Prologue
“Is it haunted?”
Oh, for the love of . . . “No, Arabella.”
My sister squinted at the monstrosity of an estate growing closer as the SUV sped up the gently climbing driveway. “Look at all the towers. It looks haunted.”
“It’s not,” Bern said.
“How do you know it’s not haunted?” Leon asked from the back.
Because ghosts didn’t exist. “Because Trudy is a nice person, I like her, and she wouldn’t let us buy a haunted house.”
“Yes,” Arabella said, “but did you ask if it was?”
“I did, and Trudy said no.” Our poor, long-suffering Realtor had answered more bizarre questions in the last couple of months than she had during her whole career.
My little sister whipped out her phone and bent her blond head over it.
The entire Baylor family was in the car with the exception of Grandma Frida and my older sister and brother-in-law. We were going to buy a house.
When I was very young, we lived in a typical suburban home. It was just the five of us: my dad, my mom, my older sister Nevada, me, and my younger sister Arabella. Then our two cousins, Bern and Leon, came to live with us because their mother wasn’t worth two cents and nobody knew who their fathers were. Then Dad got sick. We sold the house to pay for his treatment and moved into a warehouse with Grandma Frida, my mother’s mom. Dad died. Nevada, who was seventeen at the time, took over Baylor Investigative Agency, our family business, and she and Grandma Frida, who worked on tanks and mobile artillery for the Texas magical elite, put food on our table and clothes on our backs.
Eventually Nevada came into her magic, and we became House Baylor, one of the prominent families that boasted more than two living Primes, the highest ranked mages. Nevada fell in love and moved out, I ended up as the Head of the House, and one of my first achievements was to blow up the warehouse all of us called home. The fact that said blowing up was completely accidental did nothing to put a roof back over our heads or to decrease my guilt.
For a while we made do with an old industrial building we sort of converted into a habitable home, but all of us hated it. And our needs had changed. All of us, including my little sister, were now adults. We wanted to stay together, both because we loved each other and because House Baylor was a new House and every time we left our building, we sported lovely targets on our backs. Safety in numbers was very much true in our case. But we also desperately needed privacy.
We wanted to live together. Just not together-together.
Finding the right house in our price range had taken forever, but I had my hopes pinned on this one. I really liked it.
“I heard Realtors have to disclose if the house is haunted,” Leon said.
I looked at Mom in the driver’s seat. She gave me an amused smile. No help there.
“Apparently only four states require you to disclose paranormal activity,” Arabella reported. “Nine states require you to notify the buyer if a death occurred on the premises. And Texas does neither.”

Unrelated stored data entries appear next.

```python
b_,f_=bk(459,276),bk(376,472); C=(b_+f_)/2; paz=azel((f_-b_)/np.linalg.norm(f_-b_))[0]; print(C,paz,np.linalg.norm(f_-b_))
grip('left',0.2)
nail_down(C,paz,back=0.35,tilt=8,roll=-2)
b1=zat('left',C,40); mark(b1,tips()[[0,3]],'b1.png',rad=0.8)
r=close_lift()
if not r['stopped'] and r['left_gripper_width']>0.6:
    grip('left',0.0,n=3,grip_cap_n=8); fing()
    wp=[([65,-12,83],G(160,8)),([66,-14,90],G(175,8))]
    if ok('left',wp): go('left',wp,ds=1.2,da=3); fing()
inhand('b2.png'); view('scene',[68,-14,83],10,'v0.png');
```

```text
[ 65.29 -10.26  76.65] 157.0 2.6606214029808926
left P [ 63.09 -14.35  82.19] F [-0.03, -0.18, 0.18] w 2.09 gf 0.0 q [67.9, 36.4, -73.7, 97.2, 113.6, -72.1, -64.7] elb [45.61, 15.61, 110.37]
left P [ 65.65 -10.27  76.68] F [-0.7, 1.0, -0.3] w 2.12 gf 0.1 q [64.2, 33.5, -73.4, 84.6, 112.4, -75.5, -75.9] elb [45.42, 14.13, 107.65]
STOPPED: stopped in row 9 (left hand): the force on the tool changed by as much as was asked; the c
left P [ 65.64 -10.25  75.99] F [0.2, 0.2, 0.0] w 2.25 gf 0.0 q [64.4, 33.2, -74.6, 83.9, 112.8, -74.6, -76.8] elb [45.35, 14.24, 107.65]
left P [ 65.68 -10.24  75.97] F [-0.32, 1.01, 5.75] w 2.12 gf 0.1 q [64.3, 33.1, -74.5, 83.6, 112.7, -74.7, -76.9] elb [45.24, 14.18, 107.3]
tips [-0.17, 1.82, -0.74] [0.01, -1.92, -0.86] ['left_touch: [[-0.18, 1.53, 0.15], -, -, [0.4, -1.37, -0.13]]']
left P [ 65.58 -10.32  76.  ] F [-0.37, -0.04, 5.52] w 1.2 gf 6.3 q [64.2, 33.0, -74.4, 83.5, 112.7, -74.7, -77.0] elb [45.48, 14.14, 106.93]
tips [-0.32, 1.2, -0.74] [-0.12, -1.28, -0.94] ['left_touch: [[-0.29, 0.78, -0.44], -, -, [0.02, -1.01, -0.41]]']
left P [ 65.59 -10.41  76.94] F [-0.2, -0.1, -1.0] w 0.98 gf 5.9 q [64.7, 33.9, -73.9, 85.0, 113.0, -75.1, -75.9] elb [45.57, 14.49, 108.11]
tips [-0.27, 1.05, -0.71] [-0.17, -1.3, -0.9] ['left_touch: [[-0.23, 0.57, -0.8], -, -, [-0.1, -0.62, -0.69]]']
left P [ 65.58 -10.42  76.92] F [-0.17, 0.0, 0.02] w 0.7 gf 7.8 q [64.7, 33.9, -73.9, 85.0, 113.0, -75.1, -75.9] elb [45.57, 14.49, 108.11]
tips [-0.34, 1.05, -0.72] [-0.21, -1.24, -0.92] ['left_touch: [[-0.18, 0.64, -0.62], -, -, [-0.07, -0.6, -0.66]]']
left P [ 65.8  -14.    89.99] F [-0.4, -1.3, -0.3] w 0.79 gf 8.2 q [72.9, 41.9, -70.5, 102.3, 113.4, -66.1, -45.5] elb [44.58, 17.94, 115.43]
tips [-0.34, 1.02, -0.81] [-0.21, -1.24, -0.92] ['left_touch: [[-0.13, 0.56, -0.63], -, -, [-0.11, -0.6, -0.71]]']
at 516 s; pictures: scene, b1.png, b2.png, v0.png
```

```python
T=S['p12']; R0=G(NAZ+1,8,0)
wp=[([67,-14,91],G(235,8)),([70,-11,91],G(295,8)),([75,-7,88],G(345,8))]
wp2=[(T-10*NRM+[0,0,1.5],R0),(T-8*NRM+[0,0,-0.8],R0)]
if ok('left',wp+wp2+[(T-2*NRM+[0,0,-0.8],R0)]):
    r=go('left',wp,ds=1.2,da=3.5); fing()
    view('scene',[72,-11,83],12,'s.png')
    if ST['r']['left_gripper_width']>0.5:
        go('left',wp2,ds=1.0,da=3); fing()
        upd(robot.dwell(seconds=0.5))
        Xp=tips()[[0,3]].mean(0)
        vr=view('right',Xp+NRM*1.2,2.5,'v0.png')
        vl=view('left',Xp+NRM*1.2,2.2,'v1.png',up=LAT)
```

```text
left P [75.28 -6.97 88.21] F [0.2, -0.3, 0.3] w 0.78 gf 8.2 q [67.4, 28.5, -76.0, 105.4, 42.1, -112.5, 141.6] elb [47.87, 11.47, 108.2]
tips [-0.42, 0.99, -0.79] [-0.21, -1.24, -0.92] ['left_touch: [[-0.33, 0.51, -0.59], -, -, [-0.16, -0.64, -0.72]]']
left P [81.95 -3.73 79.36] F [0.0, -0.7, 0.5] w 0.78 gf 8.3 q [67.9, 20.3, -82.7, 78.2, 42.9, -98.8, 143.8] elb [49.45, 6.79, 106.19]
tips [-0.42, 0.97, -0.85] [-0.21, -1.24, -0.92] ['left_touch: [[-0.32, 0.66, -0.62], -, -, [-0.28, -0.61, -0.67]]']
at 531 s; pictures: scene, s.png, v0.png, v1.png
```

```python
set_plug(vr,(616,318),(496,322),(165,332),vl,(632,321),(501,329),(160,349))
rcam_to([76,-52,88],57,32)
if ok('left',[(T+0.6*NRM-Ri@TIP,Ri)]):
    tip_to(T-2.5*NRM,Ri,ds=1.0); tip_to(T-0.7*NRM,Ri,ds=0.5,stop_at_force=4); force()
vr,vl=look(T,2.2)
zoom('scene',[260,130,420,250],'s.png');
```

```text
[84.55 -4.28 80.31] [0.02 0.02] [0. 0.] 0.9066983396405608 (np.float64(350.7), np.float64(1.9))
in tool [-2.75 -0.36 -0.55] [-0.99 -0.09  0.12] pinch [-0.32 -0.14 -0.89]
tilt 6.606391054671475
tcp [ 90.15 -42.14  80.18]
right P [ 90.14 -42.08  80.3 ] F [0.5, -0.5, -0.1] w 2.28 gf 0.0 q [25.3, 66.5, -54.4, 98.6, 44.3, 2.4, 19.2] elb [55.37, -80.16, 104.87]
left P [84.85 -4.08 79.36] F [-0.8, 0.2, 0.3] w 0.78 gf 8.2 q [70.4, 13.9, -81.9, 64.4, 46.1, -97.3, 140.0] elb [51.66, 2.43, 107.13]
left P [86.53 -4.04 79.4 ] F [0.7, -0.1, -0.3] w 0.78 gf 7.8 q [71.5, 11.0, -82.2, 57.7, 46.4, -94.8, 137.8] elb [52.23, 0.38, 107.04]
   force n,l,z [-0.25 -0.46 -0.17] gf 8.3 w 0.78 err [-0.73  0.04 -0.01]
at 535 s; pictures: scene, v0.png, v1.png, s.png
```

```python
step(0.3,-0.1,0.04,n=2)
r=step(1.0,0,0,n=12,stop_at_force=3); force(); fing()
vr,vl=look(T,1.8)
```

“There were no deaths on the premises. Nobody died in the house, so it can’t possibly be haunted,” I told them.
“How do you know nobody died?” Leon asked.
“Because I checked the records,” Bern rumbled.
“That doesn’t mean anything,” Arabella said.
Clearly, there were two teams in this vehicle: Team Facts and Team Facts Be Damned.
“What if they hid it?” Leon asked.
Bern gave his younger brother a look. When it came to uncovering facts, Bern had no equal. If there was a record of something and that record was at any point entered into a computer connected to the Internet, he would find it.